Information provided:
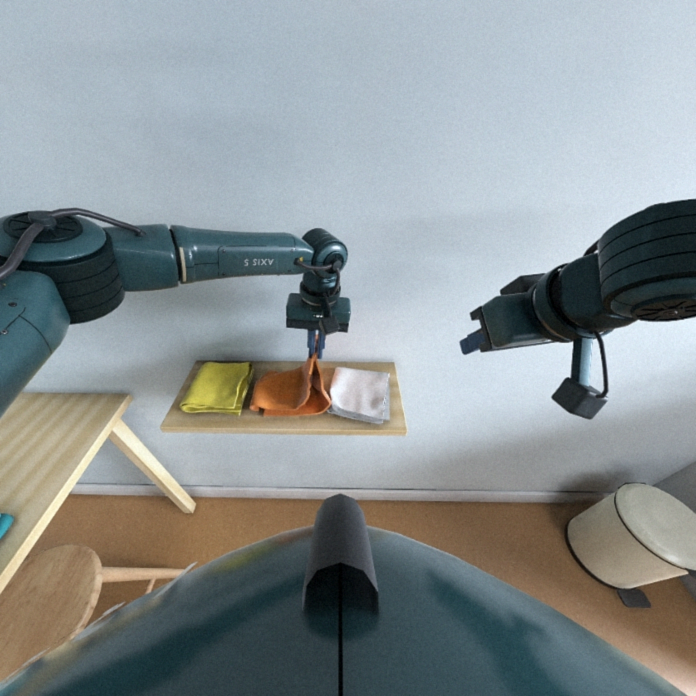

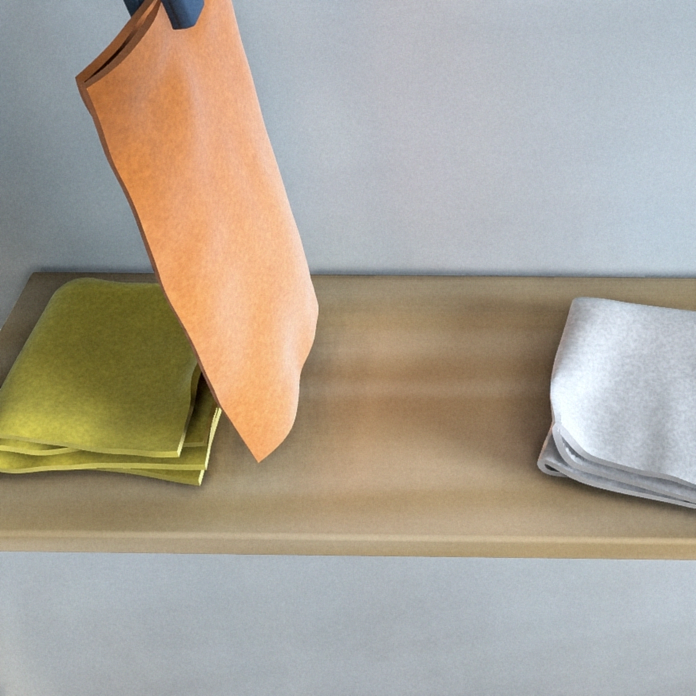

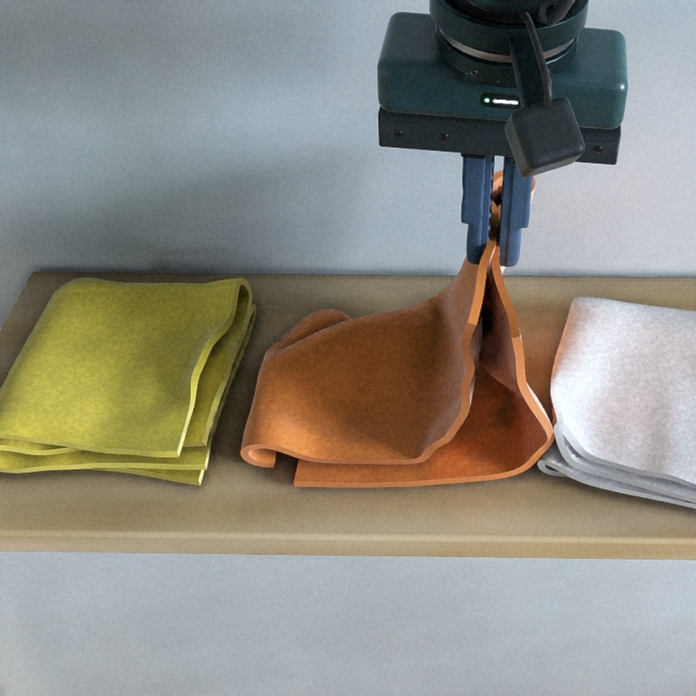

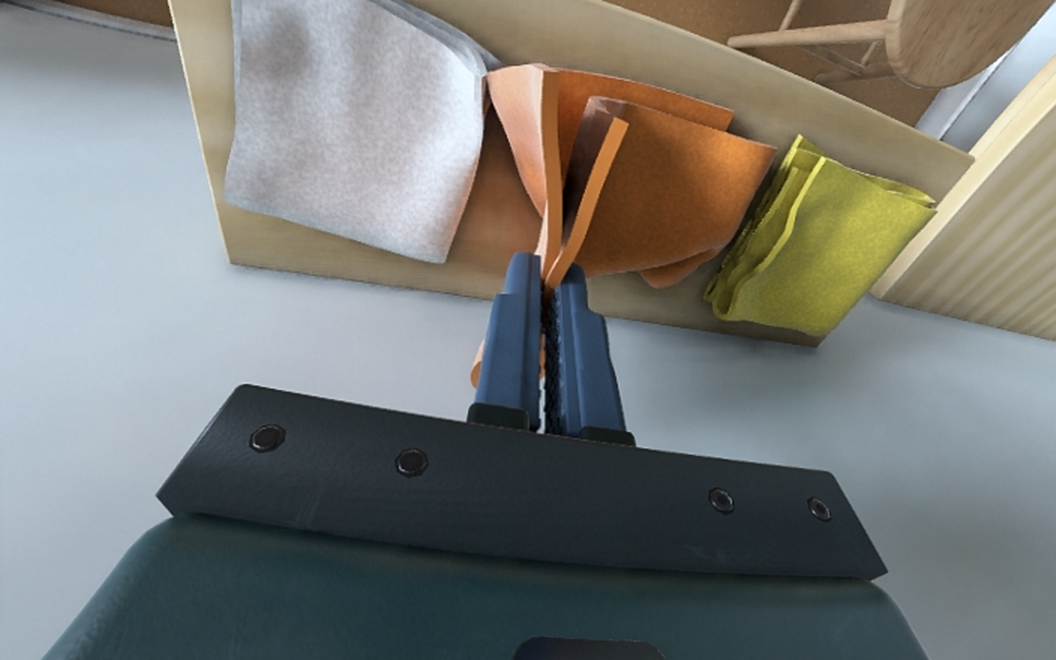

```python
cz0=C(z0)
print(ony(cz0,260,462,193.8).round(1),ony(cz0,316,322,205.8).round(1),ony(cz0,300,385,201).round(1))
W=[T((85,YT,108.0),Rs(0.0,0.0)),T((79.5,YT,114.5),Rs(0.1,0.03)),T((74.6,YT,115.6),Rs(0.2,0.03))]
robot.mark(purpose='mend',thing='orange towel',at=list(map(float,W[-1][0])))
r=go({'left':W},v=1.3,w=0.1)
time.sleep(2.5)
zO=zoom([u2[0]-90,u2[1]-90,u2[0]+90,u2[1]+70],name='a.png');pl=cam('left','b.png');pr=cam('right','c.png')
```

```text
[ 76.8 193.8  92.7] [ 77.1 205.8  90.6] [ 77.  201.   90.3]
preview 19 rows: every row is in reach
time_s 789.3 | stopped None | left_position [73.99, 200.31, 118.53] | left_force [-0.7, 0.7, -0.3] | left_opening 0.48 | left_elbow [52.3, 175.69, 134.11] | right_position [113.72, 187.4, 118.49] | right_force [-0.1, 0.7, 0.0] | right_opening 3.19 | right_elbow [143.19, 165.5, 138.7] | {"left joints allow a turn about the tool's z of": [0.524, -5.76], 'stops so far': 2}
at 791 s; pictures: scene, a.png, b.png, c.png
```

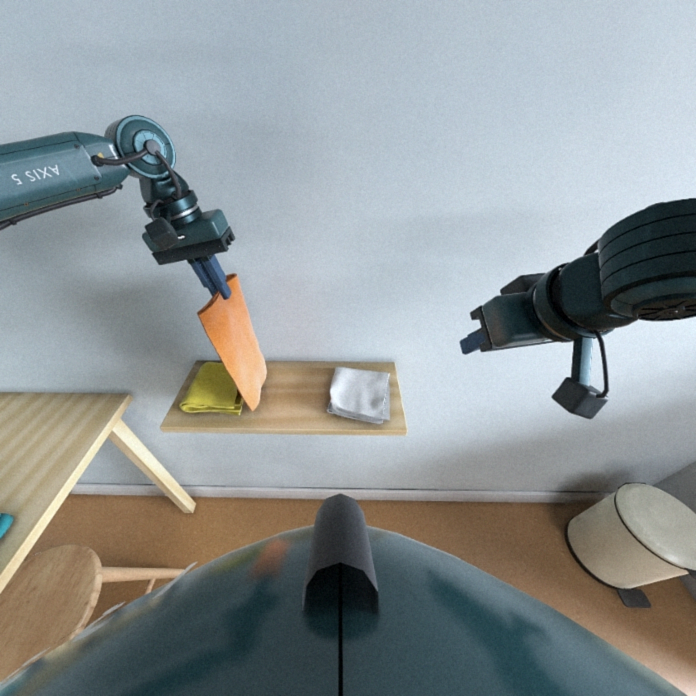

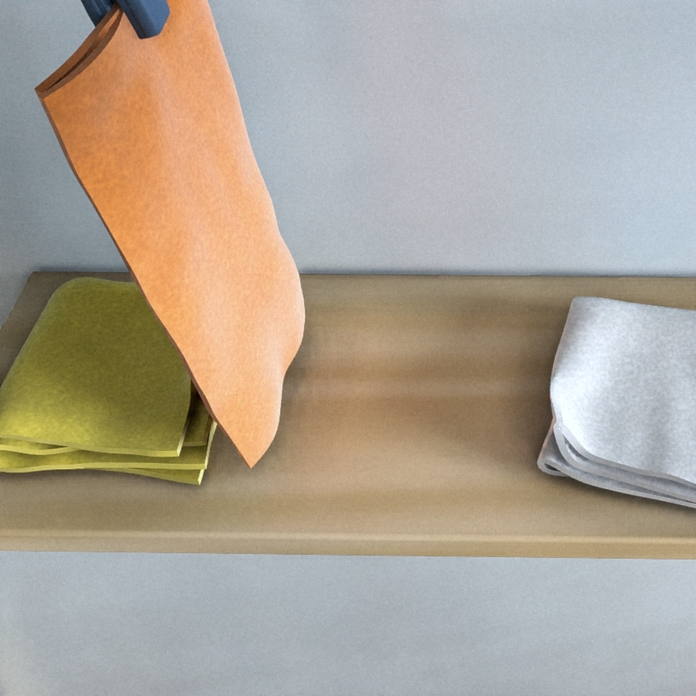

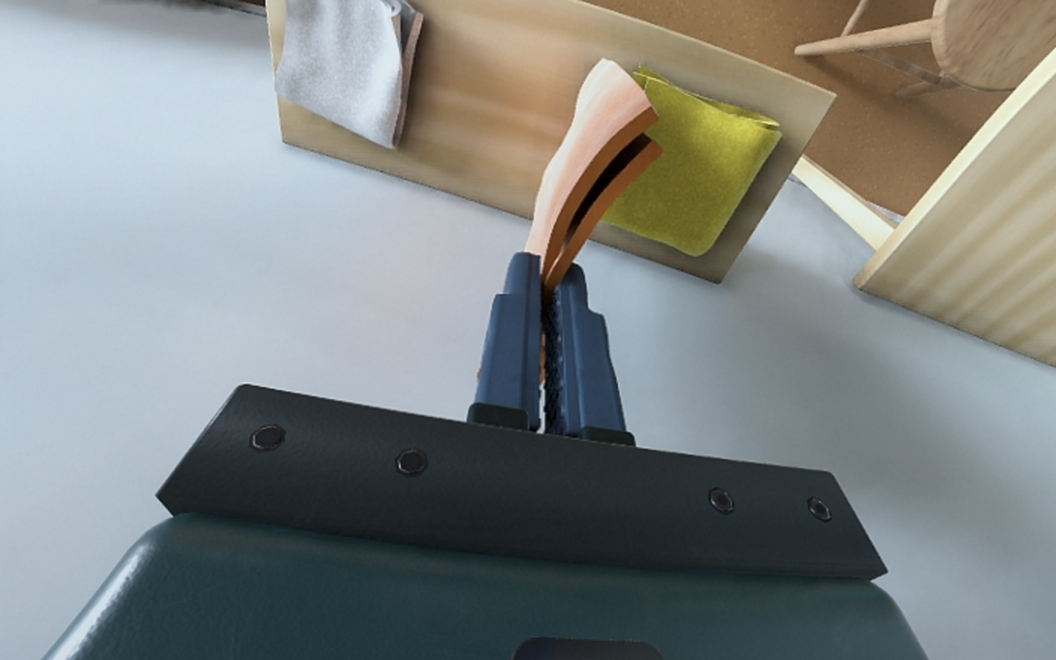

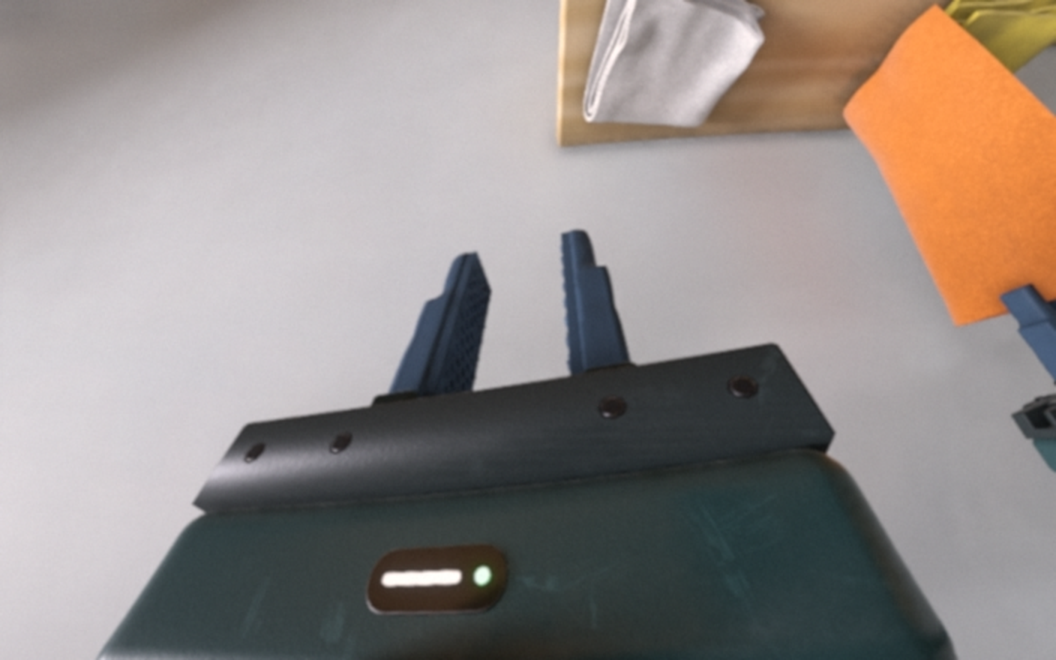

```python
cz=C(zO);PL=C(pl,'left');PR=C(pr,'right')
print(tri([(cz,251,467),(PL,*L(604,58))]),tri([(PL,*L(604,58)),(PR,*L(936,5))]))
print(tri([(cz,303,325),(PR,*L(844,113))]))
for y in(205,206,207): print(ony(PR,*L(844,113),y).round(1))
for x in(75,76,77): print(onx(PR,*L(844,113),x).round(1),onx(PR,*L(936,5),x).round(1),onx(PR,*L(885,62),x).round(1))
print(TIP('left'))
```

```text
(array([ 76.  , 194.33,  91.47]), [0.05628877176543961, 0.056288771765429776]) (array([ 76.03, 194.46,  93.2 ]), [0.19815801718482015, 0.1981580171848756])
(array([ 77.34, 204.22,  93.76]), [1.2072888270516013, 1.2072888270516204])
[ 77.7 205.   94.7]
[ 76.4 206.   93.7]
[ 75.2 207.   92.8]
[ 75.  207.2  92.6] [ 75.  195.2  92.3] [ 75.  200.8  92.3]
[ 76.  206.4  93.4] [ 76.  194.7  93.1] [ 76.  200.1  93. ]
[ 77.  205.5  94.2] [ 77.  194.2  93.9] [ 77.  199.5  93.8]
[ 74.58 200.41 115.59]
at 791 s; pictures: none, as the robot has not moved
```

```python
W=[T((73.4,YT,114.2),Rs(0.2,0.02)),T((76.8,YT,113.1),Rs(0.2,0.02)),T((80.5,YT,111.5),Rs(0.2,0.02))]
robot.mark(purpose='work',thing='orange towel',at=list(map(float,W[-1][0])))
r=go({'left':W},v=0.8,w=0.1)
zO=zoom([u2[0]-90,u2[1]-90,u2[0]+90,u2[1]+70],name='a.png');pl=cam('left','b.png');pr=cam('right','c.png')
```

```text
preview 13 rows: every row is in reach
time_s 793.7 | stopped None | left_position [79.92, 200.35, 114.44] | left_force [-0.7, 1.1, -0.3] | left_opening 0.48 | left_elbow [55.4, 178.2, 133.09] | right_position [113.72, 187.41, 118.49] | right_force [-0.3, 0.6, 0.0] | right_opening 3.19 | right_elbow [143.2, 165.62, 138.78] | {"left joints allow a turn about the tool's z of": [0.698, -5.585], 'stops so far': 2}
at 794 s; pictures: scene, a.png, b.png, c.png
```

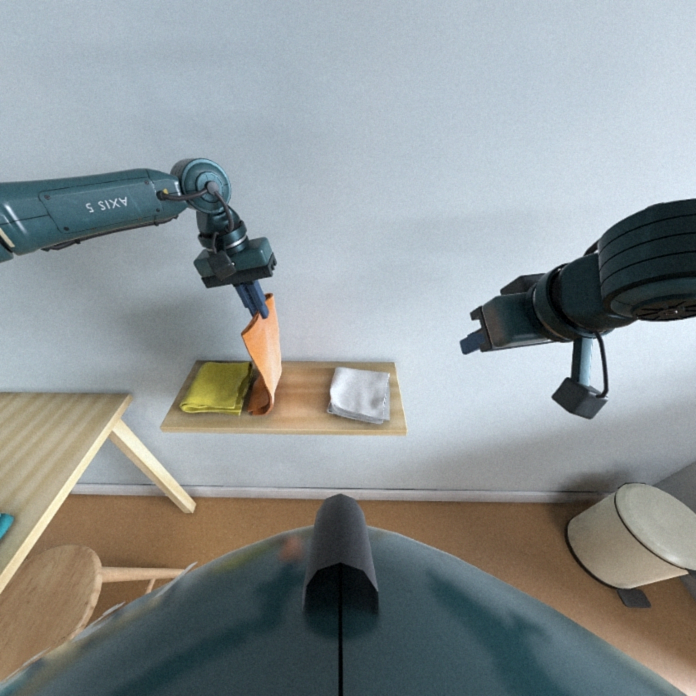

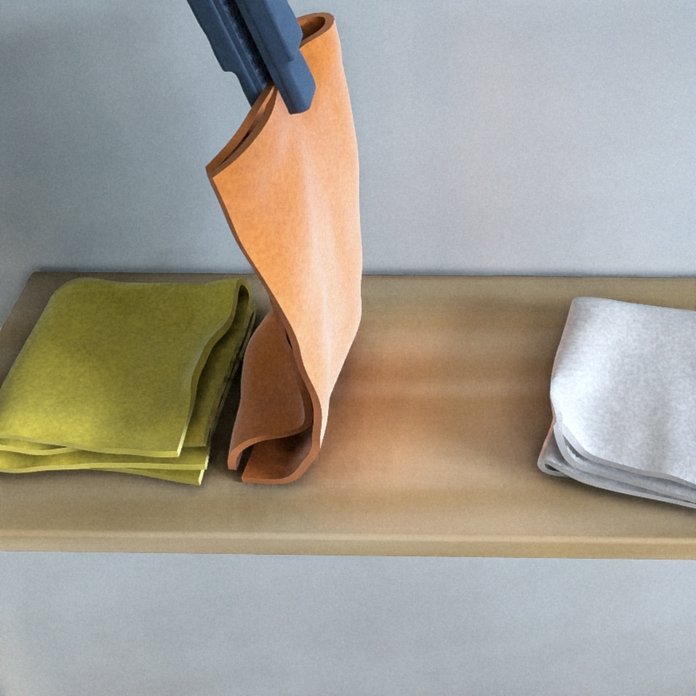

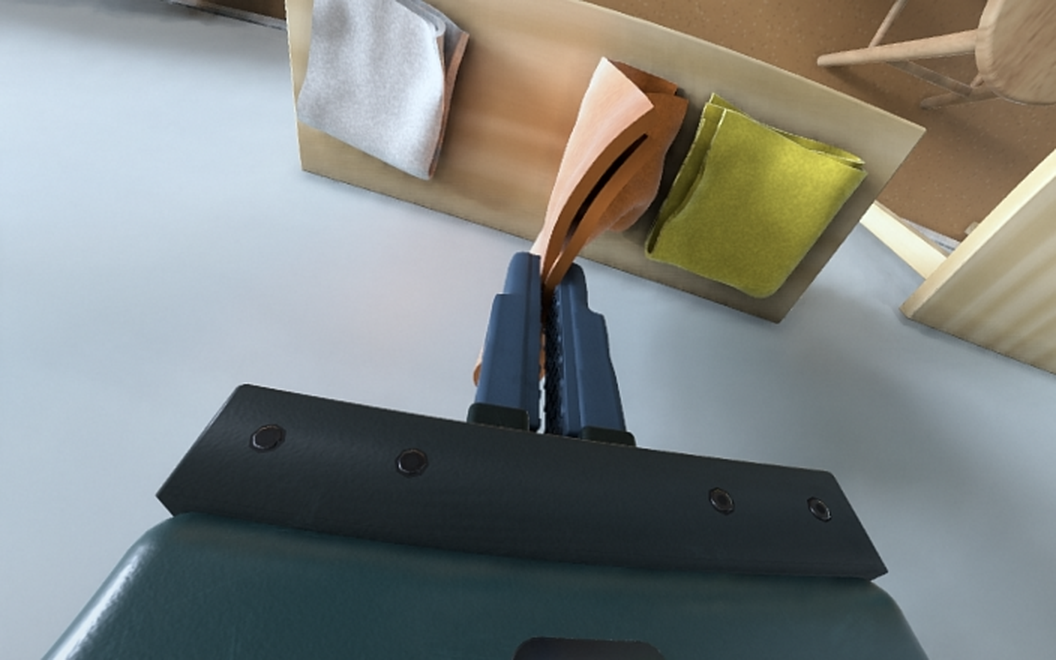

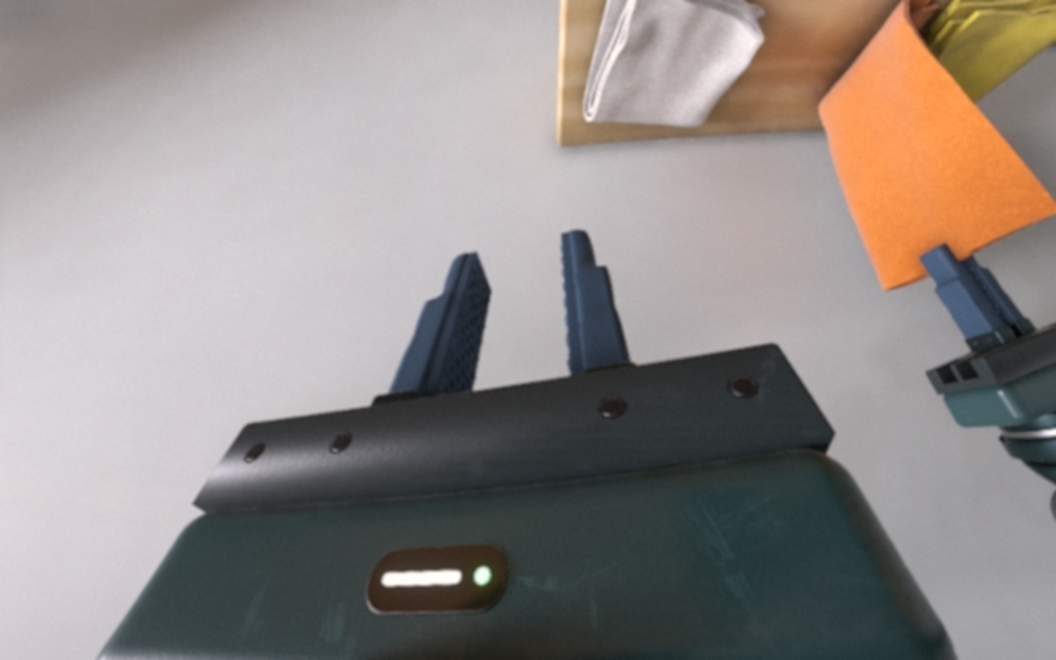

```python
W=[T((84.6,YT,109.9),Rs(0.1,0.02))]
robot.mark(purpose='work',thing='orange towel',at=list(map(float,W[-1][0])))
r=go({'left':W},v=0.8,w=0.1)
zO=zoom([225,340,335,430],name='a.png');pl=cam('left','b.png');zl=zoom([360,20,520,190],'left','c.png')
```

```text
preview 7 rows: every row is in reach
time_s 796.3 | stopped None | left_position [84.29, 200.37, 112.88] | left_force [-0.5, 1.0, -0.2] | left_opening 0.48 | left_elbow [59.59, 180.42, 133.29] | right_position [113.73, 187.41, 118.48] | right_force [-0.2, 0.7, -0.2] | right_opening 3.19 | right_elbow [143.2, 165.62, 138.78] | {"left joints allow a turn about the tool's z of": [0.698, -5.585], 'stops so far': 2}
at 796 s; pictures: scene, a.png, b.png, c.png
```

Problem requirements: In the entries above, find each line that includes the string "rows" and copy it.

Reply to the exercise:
preview 19 rows: every row is in reach
preview 13 rows: every row is in reach
preview 7 rows: every row is in reach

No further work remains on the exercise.